Ultimately, Joe Schmidt, the wondrous championship middle linebacker on the triple NFL champions of the 1950s, emerged as the new head coach. Harry Gilmer has been fired, gone after a barrage of snowball missiles from the faithful after the final game of 1966 at Tiger Stadium.

In this age of augmented everything, technological advances, robots, mood changes, there is at least one carryover from the week of what history now acknowledges as Super Bowl I.

It is the Lions compulsion to fire football coaches and hire new presumed wizards who have the talent to construct football champions. To construct them in the manner of Vincent Lombardi in Green Bay more than a half century ago.

A slice of the intrigue here at Super Bowl LII is that the Lions are again paused while waiting to anoint their new coach. Jim Caldwell has been cashiered. The new head coach-in-waiting, presumbaly, is the black-bearded Matt Patricia, disciple of Bill Belichick.

But Patricia remains in the employment of Belichick’s Patriots, a team involved in Super Bowl LII. So shhhh, all is hushed up — until the next Lions’ coronation next week.

The Lions are in the process of their 16th coaching change since Joe Schmidt was proclaimed head coach in the Detroit Club.

Long list of outcasts

And from Joe through Rick Forzano, Monte Clark, Wayne Fontes, Bobby Ross, Steve Mariucci, Marty Mornhinweg, Jim Schwartz, Caldwell and other assumed coaching wizards, the Lions are the oldest pro football franchise that has never reached the Super Bowl in its half-century plus.
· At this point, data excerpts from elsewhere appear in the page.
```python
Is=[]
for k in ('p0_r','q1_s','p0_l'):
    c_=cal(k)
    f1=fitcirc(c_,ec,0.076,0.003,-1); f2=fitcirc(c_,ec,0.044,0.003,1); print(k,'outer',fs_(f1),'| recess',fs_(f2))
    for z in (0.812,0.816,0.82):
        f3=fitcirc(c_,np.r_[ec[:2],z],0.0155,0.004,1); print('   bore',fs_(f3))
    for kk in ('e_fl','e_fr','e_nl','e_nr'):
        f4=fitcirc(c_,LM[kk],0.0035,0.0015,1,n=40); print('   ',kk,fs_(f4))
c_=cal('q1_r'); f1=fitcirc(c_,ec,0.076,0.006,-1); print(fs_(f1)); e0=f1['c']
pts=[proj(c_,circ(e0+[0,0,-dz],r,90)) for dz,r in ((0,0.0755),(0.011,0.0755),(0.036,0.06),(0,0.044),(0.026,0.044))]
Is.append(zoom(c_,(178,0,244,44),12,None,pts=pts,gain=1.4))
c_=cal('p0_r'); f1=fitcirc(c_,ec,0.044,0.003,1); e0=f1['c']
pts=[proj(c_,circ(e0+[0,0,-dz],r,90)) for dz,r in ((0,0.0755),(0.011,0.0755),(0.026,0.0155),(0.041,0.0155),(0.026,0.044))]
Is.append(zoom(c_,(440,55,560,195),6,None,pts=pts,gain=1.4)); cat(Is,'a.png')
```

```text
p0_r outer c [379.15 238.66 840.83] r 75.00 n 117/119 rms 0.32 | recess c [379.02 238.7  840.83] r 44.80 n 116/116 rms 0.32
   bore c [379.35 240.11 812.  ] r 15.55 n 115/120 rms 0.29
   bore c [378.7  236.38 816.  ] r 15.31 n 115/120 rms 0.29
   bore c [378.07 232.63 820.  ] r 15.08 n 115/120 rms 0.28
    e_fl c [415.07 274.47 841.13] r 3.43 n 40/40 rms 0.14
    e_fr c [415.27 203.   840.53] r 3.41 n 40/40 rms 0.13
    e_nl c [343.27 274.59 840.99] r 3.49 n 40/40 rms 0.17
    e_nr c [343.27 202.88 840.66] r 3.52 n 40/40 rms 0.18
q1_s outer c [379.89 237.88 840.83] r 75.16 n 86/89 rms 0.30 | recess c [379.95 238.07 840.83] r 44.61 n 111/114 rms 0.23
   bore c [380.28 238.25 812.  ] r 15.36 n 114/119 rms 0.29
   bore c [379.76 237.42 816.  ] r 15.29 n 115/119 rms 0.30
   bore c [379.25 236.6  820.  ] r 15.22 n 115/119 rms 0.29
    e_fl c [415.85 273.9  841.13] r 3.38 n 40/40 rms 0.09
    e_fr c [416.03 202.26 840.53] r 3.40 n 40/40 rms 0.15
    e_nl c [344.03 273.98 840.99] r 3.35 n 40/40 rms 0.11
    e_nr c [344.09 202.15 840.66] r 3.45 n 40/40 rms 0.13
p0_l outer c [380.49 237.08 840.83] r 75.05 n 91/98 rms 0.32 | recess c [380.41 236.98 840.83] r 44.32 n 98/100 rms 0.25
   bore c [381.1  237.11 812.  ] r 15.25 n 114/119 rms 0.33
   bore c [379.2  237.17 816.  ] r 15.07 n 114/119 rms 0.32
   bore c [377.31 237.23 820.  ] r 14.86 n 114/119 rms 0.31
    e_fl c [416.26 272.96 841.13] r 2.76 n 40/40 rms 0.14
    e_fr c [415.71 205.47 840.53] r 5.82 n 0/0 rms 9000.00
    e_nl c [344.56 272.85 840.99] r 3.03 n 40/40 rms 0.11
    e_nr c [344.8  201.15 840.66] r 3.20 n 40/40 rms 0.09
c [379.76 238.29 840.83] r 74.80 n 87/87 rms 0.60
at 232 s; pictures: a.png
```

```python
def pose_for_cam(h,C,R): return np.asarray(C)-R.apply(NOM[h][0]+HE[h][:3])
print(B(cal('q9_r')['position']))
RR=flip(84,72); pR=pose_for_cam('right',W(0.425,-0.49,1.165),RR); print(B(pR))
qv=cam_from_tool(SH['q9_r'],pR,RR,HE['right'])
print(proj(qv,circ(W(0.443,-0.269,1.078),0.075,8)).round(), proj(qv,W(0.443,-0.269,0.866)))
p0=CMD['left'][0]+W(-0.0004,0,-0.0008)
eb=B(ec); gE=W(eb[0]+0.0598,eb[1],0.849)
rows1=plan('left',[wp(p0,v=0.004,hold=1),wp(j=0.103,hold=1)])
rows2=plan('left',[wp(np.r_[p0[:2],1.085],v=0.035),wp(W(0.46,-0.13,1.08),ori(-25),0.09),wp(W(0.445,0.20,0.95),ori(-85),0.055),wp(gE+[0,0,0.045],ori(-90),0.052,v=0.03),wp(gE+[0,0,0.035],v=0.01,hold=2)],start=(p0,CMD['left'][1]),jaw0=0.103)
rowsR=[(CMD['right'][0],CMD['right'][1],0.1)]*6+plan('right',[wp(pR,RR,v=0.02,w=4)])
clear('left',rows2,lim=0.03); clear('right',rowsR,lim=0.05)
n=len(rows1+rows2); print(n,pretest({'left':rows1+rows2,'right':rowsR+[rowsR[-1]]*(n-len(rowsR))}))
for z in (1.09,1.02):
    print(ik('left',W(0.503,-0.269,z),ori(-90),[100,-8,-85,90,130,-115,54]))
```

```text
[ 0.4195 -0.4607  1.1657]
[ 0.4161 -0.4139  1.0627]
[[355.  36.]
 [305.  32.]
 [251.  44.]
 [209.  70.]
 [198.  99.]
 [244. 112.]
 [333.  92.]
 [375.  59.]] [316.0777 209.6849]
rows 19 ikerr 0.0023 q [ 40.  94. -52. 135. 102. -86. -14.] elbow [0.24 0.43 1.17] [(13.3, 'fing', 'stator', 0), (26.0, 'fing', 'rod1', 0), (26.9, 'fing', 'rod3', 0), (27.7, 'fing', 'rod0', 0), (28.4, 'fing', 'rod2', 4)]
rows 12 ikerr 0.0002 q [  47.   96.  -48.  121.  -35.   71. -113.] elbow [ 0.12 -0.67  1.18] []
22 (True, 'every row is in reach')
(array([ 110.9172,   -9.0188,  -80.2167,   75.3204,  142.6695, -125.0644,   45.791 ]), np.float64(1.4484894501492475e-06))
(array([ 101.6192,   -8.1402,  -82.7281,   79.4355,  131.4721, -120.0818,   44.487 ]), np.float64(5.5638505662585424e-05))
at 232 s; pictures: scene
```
“Yeah, he’s gone.” I heard the words over the telephone. It was Super Bowl VI week in New Orleans, Don Shula’s Dolphins vs. Tom Landy’s Cowboys, January 1972.

A then-middle-aged sports journalist reveled in the Super Bowl scene in the French Quarter of the city.

The Absinthe House was jammed every night with writers, owners and visiting players. We exchanged tidbits, told stories, drank beer and thought bawdy thoughts. The strip joints down Bourbon Street were for tourists, folks from Yonkers.

This was football people and football talk. Tom Dempsey, the placekicker, stood at the bar one night and told me how he kicked the historic 63-yard field goal that had crushed the Lions in New Orleans a couple of years earlier.

“I never kicked another ball in my life like that,” he said.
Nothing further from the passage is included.